FIG. 2 is an isometric view of a planar antenna in accordance with this invention;
FIG. 3 is an isometric view of the antenna as configured for use at cellular telephone frequencies;
FIG. 4 is an isometric view of a tunable embodiment of the invention;
FIG. 5 is a detailed printed circuit board layout which can be used to construct the antenna of FIG. 4;
FIG. 6 is a detailed circuit diagram of one of the switch units in FIG. 4; and
FIG. 7 shows s parameter diagrams which exhibit the extent of the duplexing action achievable with an antenna constructed in accordance with this invention.
Turning attention now to FIG. 1, there is shown a hand-held, portable cellular telephone (hand-held) 10. Hand-held 10 includes the elements of a conventional cellular telephone, including a mouthpiece 11, an earpiece 12, a keypad and display 19 and a transceiver 14 which includes a transmitter 15 and receiver 16, all mounted inside an enclosure 13 shaped generally as a telephone handset. The transmitter 15 is modulated by the audio signals received at the mouthpiece 11 to provide radio frequency (RF) transmit signals. Similarly, the receiver 16 demodulates RF receive signals to provide audio signals to the earpiece 12. Other circuits 17 in the transceiver 14 perform standard functions such as reading the keypad and operating the display 19 to obtain a telephone number, initiating a telephone call over the cellular network, issuing instructions to the transmitter 15 and receiver 16 to tune to a particular cellular telephone channel, and so forth.

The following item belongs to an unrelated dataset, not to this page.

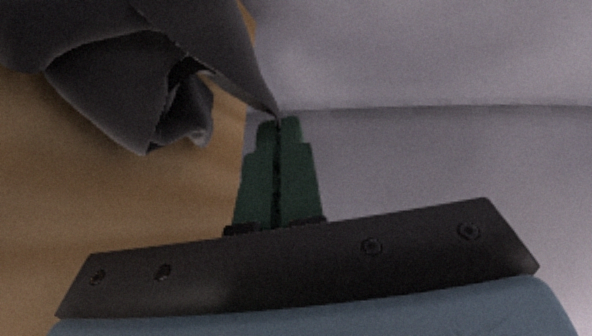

In accordance with this invention, an antenna 18, also contained in the enclosure 13, is fed the RF transmit signal from the transmitter 15, and provides the RF receive signal to the receiver 16. Note that the antenna 18 does not protrude beyond the enclosure 13 as does a conventional whip antenna.

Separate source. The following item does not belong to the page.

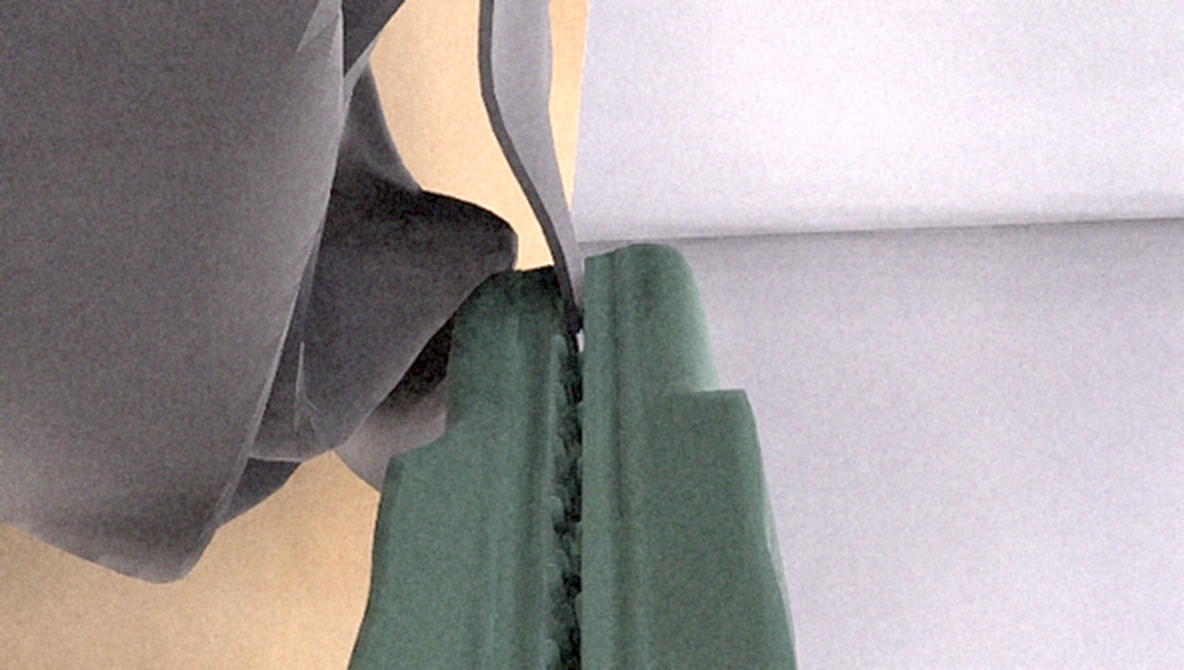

Antenna 18 is shown in more detail in FIG. 2. In this most basic embodiment, antenna 18 includes a pair of radiating elements, or patches 20, and 30 positioned above and facing a reference ground plane 40. More particularly, the antenna 18 consists of a printed circuit board 45 on which two radiating structures are formed, a receive patch 20 and a transmit patch 30. The circuit board 45 is preferably formed of a low-loss dielectric such as Duroid or other such material, and is plated on at least one side. (Duroid is a registered trademark of E.I. DuPont de Nemours and Company for dielectric circuit board materials.) The circuit board 45 is formed or mounted so as to be integral to the enclosure 13.
A feedpoint 24 provides direct connection from the transmitter 15 to the transmit element 20, while feedpoint 34 provides direct connection from the receiver element 30 to the receiver 16.
The ground plane 40 for the radiating patches 20 and 30 comprises an electrically conductive surface 42 of the enclosure 13, together with a conductive pedestal 44 extending from the flat surface 42. Pedestal 44 and surface 42 can be integral to enclosure or separately fabricated. The surface 42 may be formed of metal or of a conductively coated plastic.
The pedestal 44 divides the conductive surface 42 into a right surface section 42a positioned adjacent the receive patch 20 and a left surface section 42b positioned adjacent the transmit patch 30.
The physical arrangement of the patches 20 and 30 and ground plane 40 provides inherent isolation between the receive patch 20 and transmit patch 30. Because of this inherent isolation, the invention enables the filtering constraints required in high frequency transceivers to be relaxed.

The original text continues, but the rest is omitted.